Swirling winds, drone-operated monkeys and artificial intelligence brought new life to “The Wizard of Oz” on Thursday at the premiere of an immersive version of the Hollywood classic in Las Vegas.

A yellow-brick carpet, mimicking the yellow brick road in the film, led to the entrance of Sphere, a high-tech, dome-shaped entertainment venue that is showing the update of the 1939 movie musical.

Premiere attendees included Lorna Luft, whose mother Judy Garland played Dorothy in the movie.

“We are finally off to see the wizard!” Sphere Entertainment CEO James Dolan told the crowd. “What you’re about to see tonight is our most powerful example yet of experiential storytelling in this new media.”

Some cinema lovers have recoiled at the idea of tinkering with a classic film. Workers in Hollywood also are wary that artificial intelligence will be used to replace human work.

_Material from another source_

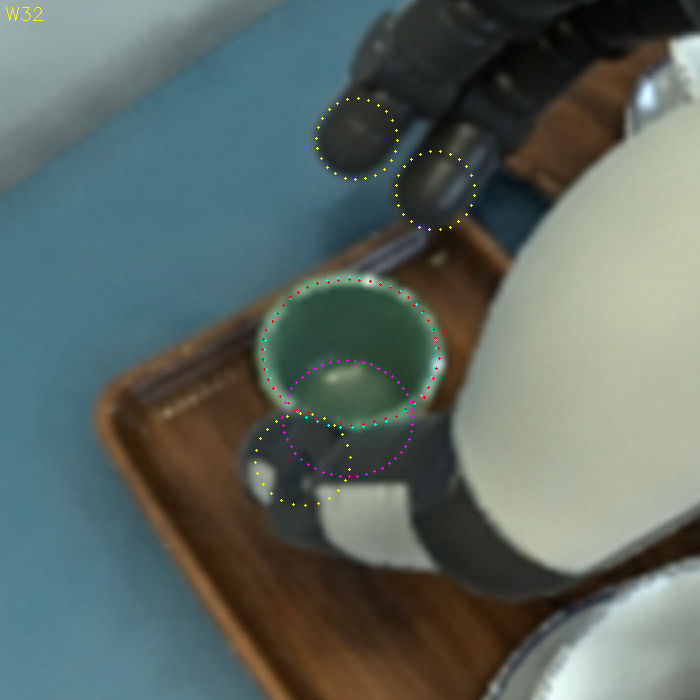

Dolan said audiences would be wowed by the new “Wizard of Oz” experience.

“For the first time, you’re going to feel like you’re part of the story,” he said.

Reworking the film took more than two years and 2,000 people, including the Sphere’s creative team, Google’s DeepMind researchers and Warner Bros Discovery executives. The film has been updated and AI has been used to make it watchable on Sphere’s giant, wraparound screen.

AI restored tiny celluloid frames into today’s high definition and filled in details such as freckles on Dorothy’s face. Proponents see it as a potential watershed moment in Hollywood’s use of AI tools.

The Sphere added off-screen elements such as fans that kicked up wind and blew leaf-shaped confetti when the tornado swept Dorothy’s farmhouse into the sky. Sixteen-foot (4.88-metre) helium-filled monkeys flew overhead as the Wicked Witch plotted Dorothy’s demise.